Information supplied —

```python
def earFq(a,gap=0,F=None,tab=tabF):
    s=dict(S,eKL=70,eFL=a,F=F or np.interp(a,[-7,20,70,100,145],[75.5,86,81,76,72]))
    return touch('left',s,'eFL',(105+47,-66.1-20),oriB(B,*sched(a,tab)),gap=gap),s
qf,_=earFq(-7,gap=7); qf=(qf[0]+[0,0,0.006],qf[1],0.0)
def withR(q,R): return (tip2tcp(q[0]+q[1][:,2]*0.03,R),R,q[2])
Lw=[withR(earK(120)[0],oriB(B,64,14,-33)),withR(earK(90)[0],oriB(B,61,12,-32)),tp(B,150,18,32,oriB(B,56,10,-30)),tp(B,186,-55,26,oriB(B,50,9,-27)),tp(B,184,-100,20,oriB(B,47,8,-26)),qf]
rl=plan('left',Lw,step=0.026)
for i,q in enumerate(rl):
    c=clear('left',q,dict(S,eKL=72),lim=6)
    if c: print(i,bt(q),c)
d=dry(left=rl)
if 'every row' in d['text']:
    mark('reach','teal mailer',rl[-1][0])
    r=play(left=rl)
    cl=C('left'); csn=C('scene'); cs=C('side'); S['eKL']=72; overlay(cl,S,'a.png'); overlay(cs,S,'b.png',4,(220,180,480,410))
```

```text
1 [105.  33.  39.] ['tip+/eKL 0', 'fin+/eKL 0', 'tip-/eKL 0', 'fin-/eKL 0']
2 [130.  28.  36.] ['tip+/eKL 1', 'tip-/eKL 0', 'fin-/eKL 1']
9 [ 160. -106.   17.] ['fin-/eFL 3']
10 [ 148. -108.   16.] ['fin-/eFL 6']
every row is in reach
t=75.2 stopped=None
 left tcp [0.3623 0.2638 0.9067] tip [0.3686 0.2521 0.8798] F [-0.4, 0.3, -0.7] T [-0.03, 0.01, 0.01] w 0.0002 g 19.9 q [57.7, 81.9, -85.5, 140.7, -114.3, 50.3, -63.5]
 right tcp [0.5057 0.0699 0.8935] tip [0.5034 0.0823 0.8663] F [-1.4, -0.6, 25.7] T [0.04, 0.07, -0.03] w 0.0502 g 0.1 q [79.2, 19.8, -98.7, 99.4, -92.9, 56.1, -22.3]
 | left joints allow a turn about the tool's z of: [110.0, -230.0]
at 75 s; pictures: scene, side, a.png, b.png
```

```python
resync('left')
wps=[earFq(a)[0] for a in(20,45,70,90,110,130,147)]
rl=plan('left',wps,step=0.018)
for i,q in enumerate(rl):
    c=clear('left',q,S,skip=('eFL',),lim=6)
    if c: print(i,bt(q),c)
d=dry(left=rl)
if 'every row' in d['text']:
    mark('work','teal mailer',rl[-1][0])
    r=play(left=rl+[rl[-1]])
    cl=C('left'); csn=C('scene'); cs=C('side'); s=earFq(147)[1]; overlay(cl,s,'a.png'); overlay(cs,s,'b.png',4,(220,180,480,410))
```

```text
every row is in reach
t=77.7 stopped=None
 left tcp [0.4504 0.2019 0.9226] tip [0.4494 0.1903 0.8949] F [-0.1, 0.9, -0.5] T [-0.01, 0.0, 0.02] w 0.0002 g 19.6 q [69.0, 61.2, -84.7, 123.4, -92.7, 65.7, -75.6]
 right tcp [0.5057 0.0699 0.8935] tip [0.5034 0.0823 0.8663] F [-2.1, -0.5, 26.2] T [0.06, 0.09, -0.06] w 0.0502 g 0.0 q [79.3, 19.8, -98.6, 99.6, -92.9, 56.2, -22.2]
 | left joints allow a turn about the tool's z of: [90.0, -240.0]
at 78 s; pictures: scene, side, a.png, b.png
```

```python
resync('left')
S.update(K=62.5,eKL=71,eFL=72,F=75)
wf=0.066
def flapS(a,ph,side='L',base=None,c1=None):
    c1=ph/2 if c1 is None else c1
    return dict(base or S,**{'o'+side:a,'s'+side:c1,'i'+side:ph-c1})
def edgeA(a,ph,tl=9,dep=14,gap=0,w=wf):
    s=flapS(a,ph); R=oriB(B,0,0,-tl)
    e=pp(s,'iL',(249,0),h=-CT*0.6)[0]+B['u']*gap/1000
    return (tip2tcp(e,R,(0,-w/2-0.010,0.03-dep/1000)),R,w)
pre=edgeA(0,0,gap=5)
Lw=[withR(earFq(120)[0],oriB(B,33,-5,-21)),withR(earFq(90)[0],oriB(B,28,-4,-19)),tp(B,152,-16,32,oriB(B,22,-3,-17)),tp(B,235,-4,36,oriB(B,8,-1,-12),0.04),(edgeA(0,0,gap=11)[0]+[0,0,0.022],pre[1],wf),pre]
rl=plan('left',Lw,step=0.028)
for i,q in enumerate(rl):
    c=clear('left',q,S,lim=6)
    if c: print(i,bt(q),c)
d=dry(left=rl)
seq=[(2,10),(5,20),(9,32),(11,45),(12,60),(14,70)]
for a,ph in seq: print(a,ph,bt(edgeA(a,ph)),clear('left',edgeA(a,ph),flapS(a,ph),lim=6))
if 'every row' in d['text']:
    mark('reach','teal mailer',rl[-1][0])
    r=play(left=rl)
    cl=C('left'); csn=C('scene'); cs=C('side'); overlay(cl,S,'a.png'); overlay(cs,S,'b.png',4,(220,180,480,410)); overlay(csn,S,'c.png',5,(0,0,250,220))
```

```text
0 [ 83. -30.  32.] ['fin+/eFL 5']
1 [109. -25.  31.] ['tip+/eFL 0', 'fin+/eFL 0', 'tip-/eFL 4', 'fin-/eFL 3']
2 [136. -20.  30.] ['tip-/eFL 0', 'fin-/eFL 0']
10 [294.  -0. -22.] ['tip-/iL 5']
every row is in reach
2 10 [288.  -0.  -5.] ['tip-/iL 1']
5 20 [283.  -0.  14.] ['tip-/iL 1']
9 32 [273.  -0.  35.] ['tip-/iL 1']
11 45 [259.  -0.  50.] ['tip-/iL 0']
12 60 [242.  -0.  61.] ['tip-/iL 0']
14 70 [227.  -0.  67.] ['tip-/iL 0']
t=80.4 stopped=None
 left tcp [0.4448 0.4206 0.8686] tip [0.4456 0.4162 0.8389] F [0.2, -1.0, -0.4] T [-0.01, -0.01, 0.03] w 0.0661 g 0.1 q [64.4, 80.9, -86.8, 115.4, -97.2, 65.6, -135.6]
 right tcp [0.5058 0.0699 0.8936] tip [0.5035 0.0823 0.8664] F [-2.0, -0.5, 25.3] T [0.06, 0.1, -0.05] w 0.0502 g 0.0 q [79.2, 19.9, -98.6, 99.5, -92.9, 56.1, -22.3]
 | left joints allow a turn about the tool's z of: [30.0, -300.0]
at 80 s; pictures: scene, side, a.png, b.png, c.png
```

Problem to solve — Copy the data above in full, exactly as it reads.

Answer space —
```python
def earFq(a,gap=0,F=None,tab=tabF):
    s=dict(S,eKL=70,eFL=a,F=F or np.interp(a,[-7,20,70,100,145],[75.5,86,81,76,72]))
    return touch('left',s,'eFL',(105+47,-66.1-20),oriB(B,*sched(a,tab)),gap=gap),s
qf,_=earFq(-7,gap=7); qf=(qf[0]+[0,0,0.006],qf[1],0.0)
def withR(q,R): return (tip2tcp(q[0]+q[1][:,2]*0.03,R),R,q[2])
Lw=[withR(earK(120)[0],oriB(B,64,14,-33)),withR(earK(90)[0],oriB(B,61,12,-32)),tp(B,150,18,32,oriB(B,56,10,-30)),tp(B,186,-55,26,oriB(B,50,9,-27)),tp(B,184,-100,20,oriB(B,47,8,-26)),qf]
rl=plan('left',Lw,step=0.026)
for i,q in enumerate(rl):
    c=clear('left',q,dict(S,eKL=72),lim=6)
    if c: print(i,bt(q),c)
d=dry(left=rl)
if 'every row' in d['text']:
    mark('reach','teal mailer',rl[-1][0])
    r=play(left=rl)
    cl=C('left'); csn=C('scene'); cs=C('side'); S['eKL']=72; overlay(cl,S,'a.png'); overlay(cs,S,'b.png',4,(220,180,480,410))
```

```text
1 [105.  33.  39.] ['tip+/eKL 0', 'fin+/eKL 0', 'tip-/eKL 0', 'fin-/eKL 0']
2 [130.  28.  36.] ['tip+/eKL 1', 'tip-/eKL 0', 'fin-/eKL 1']
9 [ 160. -106.   17.] ['fin-/eFL 3']
10 [ 148. -108.   16.] ['fin-/eFL 6']
every row is in reach
t=75.2 stopped=None
 left tcp [0.3623 0.2638 0.9067] tip [0.3686 0.2521 0.8798] F [-0.4, 0.3, -0.7] T [-0.03, 0.01, 0.01] w 0.0002 g 19.9 q [57.7, 81.9, -85.5, 140.7, -114.3, 50.3, -63.5]
 right tcp [0.5057 0.0699 0.8935] tip [0.5034 0.0823 0.8663] F [-1.4, -0.6, 25.7] T [0.04, 0.07, -0.03] w 0.0502 g 0.1 q [79.2, 19.8, -98.7, 99.4, -92.9, 56.1, -22.3]
 | left joints allow a turn about the tool's z of: [110.0, -230.0]
at 75 s; pictures: scene, side, a.png, b.png
```

```python
resync('left')
wps=[earFq(a)[0] for a in(20,45,70,90,110,130,147)]
rl=plan('left',wps,step=0.018)
for i,q in enumerate(rl):
    c=clear('left',q,S,skip=('eFL',),lim=6)
    if c: print(i,bt(q),c)
d=dry(left=rl)
if 'every row' in d['text']:
    mark('work','teal mailer',rl[-1][0])
    r=play(left=rl+[rl[-1]])
    cl=C('left'); csn=C('scene'); cs=C('side'); s=earFq(147)[1]; overlay(cl,s,'a.png'); overlay(cs,s,'b.png',4,(220,180,480,410))
```

```text
every row is in reach
t=77.7 stopped=None
 left tcp [0.4504 0.2019 0.9226] tip [0.4494 0.1903 0.8949] F [-0.1, 0.9, -0.5] T [-0.01, 0.0, 0.02] w 0.0002 g 19.6 q [69.0, 61.2, -84.7, 123.4, -92.7, 65.7, -75.6]
 right tcp [0.5057 0.0699 0.8935] tip [0.5034 0.0823 0.8663] F [-2.1, -0.5, 26.2] T [0.06, 0.09, -0.06] w 0.0502 g 0.0 q [79.3, 19.8, -98.6, 99.6, -92.9, 56.2, -22.2]
 | left joints allow a turn about the tool's z of: [90.0, -240.0]
at 78 s; pictures: scene, side, a.png, b.png
```

```python
resync('left')
S.update(K=62.5,eKL=71,eFL=72,F=75)
wf=0.066
def flapS(a,ph,side='L',base=None,c1=None):
    c1=ph/2 if c1 is None else c1
    return dict(base or S,**{'o'+side:a,'s'+side:c1,'i'+side:ph-c1})
def edgeA(a,ph,tl=9,dep=14,gap=0,w=wf):
    s=flapS(a,ph); R=oriB(B,0,0,-tl)
    e=pp(s,'iL',(249,0),h=-CT*0.6)[0]+B['u']*gap/1000
    return (tip2tcp(e,R,(0,-w/2-0.010,0.03-dep/1000)),R,w)
pre=edgeA(0,0,gap=5)
Lw=[withR(earFq(120)[0],oriB(B,33,-5,-21)),withR(earFq(90)[0],oriB(B,28,-4,-19)),tp(B,152,-16,32,oriB(B,22,-3,-17)),tp(B,235,-4,36,oriB(B,8,-1,-12),0.04),(edgeA(0,0,gap=11)[0]+[0,0,0.022],pre[1],wf),pre]
rl=plan('left',Lw,step=0.028)
for i,q in enumerate(rl):
    c=clear('left',q,S,lim=6)
    if c: print(i,bt(q),c)
d=dry(left=rl)
seq=[(2,10),(5,20),(9,32),(11,45),(12,60),(14,70)]
for a,ph in seq: print(a,ph,bt(edgeA(a,ph)),clear('left',edgeA(a,ph),flapS(a,ph),lim=6))
if 'every row' in d['text']:
    mark('reach','teal mailer',rl[-1][0])
    r=play(left=rl)
    cl=C('left'); csn=C('scene'); cs=C('side'); overlay(cl,S,'a.png'); overlay(cs,S,'b.png',4,(220,180,480,410)); overlay(csn,S,'c.png',5,(0,0,250,220))
```

```text
0 [ 83. -30.  32.] ['fin+/eFL 5']
1 [109. -25.  31.] ['tip+/eFL 0', 'fin+/eFL 0', 'tip-/eFL 4', 'fin-/eFL 3']
2 [136. -20.  30.] ['tip-/eFL 0', 'fin-/eFL 0']
10 [294.  -0. -22.] ['tip-/iL 5']
every row is in reach
2 10 [288.  -0.  -5.] ['tip-/iL 1']
5 20 [283.  -0.  14.] ['tip-/iL 1']
9 32 [273.  -0.  35.] ['tip-/iL 1']
11 45 [259.  -0.  50.] ['tip-/iL 0']
12 60 [242.  -0.  61.] ['tip-/iL 0']
14 70 [227.  -0.  67.] ['tip-/iL 0']
t=80.4 stopped=None
 left tcp [0.4448 0.4206 0.8686] tip [0.4456 0.4162 0.8389] F [0.2, -1.0, -0.4] T [-0.01, -0.01, 0.03] w 0.0661 g 0.1 q [64.4, 80.9, -86.8, 115.4, -97.2, 65.6, -135.6]
 right tcp [0.5058 0.0699 0.8936] tip [0.5035 0.0823 0.8664] F [-2.0, -0.5, 25.3] T [0.06, 0.1, -0.05] w 0.0502 g 0.0 q [79.2, 19.9, -98.6, 99.5, -92.9, 56.1, -22.3]
 | left joints allow a turn about the tool's z of: [30.0, -300.0]
at 80 s; pictures: scene, side, a.png, b.png, c.png
```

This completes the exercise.